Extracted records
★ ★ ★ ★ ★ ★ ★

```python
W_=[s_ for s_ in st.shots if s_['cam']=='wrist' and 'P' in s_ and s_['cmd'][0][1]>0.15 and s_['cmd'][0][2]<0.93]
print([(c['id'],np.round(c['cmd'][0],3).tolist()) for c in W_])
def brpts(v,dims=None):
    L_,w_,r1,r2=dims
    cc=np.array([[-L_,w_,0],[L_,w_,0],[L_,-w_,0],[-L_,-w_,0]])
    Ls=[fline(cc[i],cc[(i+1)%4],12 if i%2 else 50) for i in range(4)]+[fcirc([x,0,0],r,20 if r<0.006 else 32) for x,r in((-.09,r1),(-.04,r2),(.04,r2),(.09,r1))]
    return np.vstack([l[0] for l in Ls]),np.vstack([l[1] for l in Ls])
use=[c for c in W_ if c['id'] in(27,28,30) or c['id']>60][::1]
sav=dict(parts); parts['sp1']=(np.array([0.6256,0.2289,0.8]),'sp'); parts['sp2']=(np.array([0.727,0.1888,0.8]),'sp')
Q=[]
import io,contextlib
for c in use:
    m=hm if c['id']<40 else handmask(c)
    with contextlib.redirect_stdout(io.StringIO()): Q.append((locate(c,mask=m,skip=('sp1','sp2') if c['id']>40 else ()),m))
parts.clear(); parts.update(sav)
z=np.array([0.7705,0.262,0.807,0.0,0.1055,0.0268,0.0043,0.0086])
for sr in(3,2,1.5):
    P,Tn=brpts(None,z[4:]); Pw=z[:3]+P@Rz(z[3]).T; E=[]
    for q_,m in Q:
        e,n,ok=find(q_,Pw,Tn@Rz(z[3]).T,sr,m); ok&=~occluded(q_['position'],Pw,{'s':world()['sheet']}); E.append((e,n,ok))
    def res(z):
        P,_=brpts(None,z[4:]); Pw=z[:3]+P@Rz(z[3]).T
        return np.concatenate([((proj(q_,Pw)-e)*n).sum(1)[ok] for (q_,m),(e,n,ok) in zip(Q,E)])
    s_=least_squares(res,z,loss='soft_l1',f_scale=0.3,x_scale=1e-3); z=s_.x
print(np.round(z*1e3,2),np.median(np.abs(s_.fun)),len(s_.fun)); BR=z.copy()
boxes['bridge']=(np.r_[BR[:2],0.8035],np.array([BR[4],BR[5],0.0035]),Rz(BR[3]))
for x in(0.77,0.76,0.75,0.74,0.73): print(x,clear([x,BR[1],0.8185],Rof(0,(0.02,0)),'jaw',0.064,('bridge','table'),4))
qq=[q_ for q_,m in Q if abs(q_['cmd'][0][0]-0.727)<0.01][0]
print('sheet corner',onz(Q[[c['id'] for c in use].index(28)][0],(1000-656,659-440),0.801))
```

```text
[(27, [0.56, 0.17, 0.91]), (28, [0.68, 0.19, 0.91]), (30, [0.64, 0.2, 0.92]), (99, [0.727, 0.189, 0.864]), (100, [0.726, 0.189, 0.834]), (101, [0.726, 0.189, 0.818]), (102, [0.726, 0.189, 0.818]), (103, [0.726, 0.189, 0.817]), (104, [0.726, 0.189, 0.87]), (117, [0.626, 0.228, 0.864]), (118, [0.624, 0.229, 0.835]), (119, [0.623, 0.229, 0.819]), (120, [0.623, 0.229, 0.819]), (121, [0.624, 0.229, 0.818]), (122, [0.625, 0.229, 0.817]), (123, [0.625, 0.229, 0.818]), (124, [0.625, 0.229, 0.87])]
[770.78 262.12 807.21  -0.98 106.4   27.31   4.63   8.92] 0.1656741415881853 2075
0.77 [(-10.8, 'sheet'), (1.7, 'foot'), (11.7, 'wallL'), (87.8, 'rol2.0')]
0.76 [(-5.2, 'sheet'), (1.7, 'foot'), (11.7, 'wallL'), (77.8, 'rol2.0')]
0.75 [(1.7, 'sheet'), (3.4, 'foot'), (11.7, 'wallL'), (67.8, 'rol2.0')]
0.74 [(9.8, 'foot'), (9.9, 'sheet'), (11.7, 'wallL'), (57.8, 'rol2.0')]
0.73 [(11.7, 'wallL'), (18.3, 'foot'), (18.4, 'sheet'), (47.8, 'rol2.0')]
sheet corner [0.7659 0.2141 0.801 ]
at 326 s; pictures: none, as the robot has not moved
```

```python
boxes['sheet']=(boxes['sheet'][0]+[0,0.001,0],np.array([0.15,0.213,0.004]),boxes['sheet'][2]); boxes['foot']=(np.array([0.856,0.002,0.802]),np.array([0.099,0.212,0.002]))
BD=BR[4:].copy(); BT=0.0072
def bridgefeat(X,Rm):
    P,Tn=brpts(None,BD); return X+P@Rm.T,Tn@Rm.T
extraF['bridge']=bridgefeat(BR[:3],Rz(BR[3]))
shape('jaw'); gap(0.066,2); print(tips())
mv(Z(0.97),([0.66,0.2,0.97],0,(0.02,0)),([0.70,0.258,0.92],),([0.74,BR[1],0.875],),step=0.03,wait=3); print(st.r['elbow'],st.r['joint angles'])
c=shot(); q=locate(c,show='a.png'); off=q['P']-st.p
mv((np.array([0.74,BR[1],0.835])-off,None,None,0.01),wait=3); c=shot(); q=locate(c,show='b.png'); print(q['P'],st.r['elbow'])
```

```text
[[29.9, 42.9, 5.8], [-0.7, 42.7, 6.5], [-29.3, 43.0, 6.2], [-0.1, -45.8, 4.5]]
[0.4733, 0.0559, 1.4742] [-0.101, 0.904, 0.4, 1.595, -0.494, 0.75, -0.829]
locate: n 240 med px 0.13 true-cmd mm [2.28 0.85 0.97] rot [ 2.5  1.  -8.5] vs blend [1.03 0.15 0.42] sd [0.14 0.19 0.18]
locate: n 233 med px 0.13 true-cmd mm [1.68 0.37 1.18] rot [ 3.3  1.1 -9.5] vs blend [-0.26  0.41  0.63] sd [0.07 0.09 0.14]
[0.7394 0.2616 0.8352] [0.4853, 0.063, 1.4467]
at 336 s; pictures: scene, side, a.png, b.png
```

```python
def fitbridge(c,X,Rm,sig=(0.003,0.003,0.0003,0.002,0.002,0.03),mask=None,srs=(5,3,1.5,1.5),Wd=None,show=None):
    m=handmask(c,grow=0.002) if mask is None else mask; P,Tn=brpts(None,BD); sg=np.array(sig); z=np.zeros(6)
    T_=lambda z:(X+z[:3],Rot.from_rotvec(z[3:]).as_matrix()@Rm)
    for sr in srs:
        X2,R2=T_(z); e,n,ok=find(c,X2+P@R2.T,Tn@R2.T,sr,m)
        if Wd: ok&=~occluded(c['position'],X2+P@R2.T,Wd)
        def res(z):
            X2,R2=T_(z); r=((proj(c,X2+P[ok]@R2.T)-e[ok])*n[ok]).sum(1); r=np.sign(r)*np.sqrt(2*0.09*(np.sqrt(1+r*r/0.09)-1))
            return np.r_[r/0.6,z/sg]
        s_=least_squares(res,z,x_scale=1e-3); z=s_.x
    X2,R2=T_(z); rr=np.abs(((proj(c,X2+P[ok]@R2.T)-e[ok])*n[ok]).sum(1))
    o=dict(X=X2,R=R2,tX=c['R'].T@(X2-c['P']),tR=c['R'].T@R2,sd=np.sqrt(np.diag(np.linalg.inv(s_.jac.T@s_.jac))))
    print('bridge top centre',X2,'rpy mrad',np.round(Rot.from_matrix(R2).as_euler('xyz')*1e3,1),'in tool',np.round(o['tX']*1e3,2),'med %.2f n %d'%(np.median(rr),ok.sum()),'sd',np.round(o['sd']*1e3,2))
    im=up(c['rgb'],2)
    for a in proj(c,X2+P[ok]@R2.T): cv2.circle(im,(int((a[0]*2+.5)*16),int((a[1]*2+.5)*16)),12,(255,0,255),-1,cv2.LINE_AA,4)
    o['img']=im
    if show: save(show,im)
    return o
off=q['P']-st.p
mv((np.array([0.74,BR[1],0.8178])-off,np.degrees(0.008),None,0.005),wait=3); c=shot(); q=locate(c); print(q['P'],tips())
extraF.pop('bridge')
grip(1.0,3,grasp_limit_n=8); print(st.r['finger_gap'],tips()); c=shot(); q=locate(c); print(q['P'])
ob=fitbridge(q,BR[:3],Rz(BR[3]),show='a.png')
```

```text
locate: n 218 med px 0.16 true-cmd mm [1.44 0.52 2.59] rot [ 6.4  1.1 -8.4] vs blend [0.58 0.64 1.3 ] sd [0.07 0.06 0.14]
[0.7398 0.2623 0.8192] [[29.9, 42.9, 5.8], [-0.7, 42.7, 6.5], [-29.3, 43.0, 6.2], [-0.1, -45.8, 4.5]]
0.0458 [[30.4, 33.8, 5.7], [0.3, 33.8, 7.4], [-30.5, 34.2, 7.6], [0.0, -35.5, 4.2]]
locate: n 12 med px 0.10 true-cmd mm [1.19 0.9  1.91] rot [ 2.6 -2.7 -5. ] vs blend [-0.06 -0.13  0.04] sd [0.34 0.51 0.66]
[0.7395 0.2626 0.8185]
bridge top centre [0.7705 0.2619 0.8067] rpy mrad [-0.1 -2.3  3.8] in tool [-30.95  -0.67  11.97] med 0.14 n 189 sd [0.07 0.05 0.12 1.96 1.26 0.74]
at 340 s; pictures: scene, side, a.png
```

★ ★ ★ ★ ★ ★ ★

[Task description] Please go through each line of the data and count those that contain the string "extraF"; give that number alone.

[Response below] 2